In ARC-10, the combination arm did not show any safety concerns compared to the zimberelimab arm or the chemo arm. Immune-mediated adverse events were similar among those on the combination, 24 percent, and those on just zimberelimab, 20 percent. Immune-related events were not reported for the chemo arm. Grade 3 treatment-related adverse events occurred in 21 percent of patients on domvanalimab-zimberelimab, compared to 15 percent on zimberelimab and 47 percent on chemo. The two investigational arms also had similar rates of treatment discontinuation due to adverse events, 10.5 percent in the domvanalimab-zimberelimab arm and 7.5 percent in the zimberelimab arm.

One patient died due to an adverse event in the domvanalimab-zimberelimab arm, four patients died in the zimberelimab arm, and two patients died in the chemo arm.

"These [safety] results are substantially different from data reported from studies with Fc-enabled anti-TIGIT antibodies, where immune-mediated adverse events and treatment interruptions and discontinuations have been meaningfully higher than the anti-PD-1 or anti-PD-L1 alone arm," Nuyten said. "In fact, [safety] has been cited as the cause of trial failures [for Fc-enabled anti-TIGIT antibodies]."

This year alone, sponsors stopped two late-stage anti-TIGIT antibody trials due to adverse events or lack of efficacy. Merck, for example, stopped the Phase III KeyVibe-008 trial of its anti-TIGIT antibody vibostolimab, Keytruda, and chemo in August due to lack of survival benefit and an increased rate of adverse events on the combo compared to Roche’s checkpoint inhibitor Tecentriq (atezolizumab) plus chemo. Genentech also ended a Phase III study of its anti-TIGIT drug tiragolumab with Tecentriq and chemo in July due to lack of survival benefit compared to Keytruda and chemo.

Nuyten added that the efficacy and safety profile observed in ARC-10 "increases our confidence that combining domvanalimab and zimberelimab with chemotherapy in STAR-121 will further improve outcomes and provide lung cancer patients with the best chance of success in their first-line treatment."
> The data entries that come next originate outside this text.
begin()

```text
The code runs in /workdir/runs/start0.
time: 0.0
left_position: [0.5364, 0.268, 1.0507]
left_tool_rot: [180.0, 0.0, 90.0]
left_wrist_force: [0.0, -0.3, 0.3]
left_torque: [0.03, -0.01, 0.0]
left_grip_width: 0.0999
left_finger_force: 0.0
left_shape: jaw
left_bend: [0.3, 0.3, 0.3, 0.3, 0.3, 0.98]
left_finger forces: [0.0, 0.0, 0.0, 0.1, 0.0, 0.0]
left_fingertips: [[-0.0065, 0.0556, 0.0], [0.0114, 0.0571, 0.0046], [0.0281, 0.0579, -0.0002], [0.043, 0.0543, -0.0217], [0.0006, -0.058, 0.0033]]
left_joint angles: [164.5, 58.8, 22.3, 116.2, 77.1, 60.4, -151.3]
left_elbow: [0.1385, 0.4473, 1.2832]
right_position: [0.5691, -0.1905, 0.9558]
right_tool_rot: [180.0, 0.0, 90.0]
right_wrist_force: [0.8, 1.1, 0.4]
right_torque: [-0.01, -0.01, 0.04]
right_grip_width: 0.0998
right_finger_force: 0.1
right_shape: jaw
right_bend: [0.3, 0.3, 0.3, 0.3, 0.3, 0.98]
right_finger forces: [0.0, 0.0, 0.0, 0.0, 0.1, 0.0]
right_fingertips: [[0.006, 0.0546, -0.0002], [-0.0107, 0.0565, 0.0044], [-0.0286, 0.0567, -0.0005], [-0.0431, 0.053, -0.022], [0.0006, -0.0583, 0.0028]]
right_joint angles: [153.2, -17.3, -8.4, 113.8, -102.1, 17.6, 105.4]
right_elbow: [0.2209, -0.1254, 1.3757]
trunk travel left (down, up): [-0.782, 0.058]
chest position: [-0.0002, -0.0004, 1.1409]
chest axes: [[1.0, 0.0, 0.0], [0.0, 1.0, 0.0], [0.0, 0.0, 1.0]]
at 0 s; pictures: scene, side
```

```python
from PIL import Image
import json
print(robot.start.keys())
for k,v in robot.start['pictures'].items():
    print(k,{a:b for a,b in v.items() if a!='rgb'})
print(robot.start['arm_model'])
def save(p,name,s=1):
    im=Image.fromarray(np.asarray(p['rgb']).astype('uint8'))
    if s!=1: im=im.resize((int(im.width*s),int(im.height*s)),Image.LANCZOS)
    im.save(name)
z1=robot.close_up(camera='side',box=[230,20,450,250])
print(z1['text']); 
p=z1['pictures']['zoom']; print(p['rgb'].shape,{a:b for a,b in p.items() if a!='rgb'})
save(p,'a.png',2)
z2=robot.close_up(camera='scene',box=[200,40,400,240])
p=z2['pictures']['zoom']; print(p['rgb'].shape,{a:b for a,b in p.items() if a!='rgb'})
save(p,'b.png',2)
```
Arcus does not yet have an estimate for when results will read out from the STAR-121 trial. Rosen said the company will provide more details on that timeline in 2025.

Beyond the STAR-121 trial, Arcus is also evaluating domvanalimab combinations with zimberelimab and chemo in an all-comer gastric cancer patient population and with AstraZeneca's immunotherapy Imfinzi (durvalumab) in NSCLC.